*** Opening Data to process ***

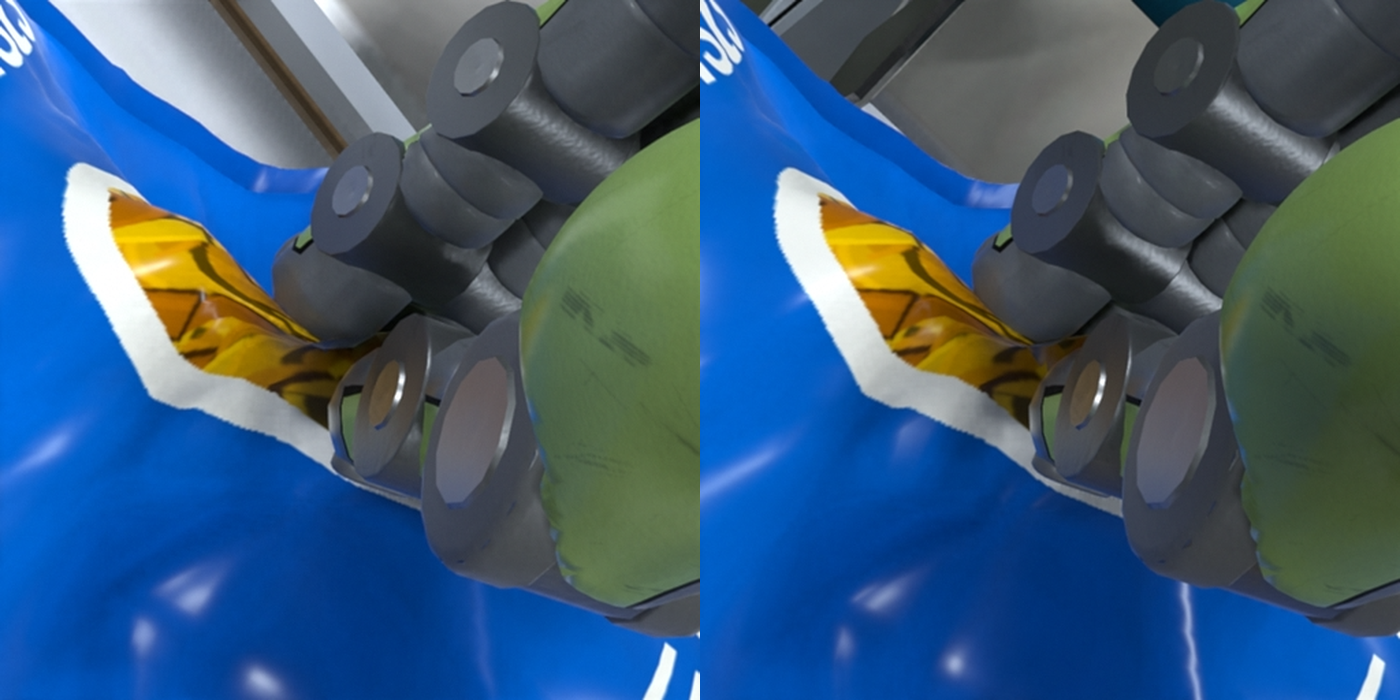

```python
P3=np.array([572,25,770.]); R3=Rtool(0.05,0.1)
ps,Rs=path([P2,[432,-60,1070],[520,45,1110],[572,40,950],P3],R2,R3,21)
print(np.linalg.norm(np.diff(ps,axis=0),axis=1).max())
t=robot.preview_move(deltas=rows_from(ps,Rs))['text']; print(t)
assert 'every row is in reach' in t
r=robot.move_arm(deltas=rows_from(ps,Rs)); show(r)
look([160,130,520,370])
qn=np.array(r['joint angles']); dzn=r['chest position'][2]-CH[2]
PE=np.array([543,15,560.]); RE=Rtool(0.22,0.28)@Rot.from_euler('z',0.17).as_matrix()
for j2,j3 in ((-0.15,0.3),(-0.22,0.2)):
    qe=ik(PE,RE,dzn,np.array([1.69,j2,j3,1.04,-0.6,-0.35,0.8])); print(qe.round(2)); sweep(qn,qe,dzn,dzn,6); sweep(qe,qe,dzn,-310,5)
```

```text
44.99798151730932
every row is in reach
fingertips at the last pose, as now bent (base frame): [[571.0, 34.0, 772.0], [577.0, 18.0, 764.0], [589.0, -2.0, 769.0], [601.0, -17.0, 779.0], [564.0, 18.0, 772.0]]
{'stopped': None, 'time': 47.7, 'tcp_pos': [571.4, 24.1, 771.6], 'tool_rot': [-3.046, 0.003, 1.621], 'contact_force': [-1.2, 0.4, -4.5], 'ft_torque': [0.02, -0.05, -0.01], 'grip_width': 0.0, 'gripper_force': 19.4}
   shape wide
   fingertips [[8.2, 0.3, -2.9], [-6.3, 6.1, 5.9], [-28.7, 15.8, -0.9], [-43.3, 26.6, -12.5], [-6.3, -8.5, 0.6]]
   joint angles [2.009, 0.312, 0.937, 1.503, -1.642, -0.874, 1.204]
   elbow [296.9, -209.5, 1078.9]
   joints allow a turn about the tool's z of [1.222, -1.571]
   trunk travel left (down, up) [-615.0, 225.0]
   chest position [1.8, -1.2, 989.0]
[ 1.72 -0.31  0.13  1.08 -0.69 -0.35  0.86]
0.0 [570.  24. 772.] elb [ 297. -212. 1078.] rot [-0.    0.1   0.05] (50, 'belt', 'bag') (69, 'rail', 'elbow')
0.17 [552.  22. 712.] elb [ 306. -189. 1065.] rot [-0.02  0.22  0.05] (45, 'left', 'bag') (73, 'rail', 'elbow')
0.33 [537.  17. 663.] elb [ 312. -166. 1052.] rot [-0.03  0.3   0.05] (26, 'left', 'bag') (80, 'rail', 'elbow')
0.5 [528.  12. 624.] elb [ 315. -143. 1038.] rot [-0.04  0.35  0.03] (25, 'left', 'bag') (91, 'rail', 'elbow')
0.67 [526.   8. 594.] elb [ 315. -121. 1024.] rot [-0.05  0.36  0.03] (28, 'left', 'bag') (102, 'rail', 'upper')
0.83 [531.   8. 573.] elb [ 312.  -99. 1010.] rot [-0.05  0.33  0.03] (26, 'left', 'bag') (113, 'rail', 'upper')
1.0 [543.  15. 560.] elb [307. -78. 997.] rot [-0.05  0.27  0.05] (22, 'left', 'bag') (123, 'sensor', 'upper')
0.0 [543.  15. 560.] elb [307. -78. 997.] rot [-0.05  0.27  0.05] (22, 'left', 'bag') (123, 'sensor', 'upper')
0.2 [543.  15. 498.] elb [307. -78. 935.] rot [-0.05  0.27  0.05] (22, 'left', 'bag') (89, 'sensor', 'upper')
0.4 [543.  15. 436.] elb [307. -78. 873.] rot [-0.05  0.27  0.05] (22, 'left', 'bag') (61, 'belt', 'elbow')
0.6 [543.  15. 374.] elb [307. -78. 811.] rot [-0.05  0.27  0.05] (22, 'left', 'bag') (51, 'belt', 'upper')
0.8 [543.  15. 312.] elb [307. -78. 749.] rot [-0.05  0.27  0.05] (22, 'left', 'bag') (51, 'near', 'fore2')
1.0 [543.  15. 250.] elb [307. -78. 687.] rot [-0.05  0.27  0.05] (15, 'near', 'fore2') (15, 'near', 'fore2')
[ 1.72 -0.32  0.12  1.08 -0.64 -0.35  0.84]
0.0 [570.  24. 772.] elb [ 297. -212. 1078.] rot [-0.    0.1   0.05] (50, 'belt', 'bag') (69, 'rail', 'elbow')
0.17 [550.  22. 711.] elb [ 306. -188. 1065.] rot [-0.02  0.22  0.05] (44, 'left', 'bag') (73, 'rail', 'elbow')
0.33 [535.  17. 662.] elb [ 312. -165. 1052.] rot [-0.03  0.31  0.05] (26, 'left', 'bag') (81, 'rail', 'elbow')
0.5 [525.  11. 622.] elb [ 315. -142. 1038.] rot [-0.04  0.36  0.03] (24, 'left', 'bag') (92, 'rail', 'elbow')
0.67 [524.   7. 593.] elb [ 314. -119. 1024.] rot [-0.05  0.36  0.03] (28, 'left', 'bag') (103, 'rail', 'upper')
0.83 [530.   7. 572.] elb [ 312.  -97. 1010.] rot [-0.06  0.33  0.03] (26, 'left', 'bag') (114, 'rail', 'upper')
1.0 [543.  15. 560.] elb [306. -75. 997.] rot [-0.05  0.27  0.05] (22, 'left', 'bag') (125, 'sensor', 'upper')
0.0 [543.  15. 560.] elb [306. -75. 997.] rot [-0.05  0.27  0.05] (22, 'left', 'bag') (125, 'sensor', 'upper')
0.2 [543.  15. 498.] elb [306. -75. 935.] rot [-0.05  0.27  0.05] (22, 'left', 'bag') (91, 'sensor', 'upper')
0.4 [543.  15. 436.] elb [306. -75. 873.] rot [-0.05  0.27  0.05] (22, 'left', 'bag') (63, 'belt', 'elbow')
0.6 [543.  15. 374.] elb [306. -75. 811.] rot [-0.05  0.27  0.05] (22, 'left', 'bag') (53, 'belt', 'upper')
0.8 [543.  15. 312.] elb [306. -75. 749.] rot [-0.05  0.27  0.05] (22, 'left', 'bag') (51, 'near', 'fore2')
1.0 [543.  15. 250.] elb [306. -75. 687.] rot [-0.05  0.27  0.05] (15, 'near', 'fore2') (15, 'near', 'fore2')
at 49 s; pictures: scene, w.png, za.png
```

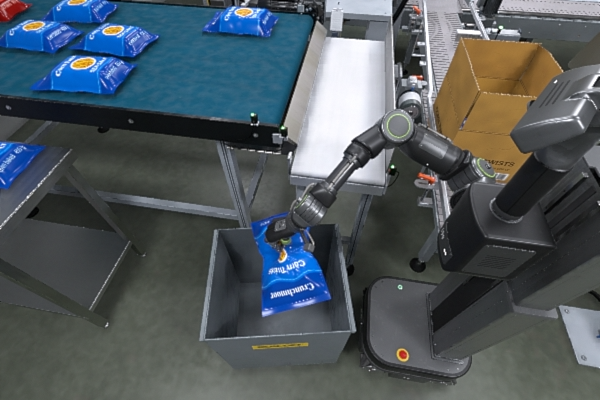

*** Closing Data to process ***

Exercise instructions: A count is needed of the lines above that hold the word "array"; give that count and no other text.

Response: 4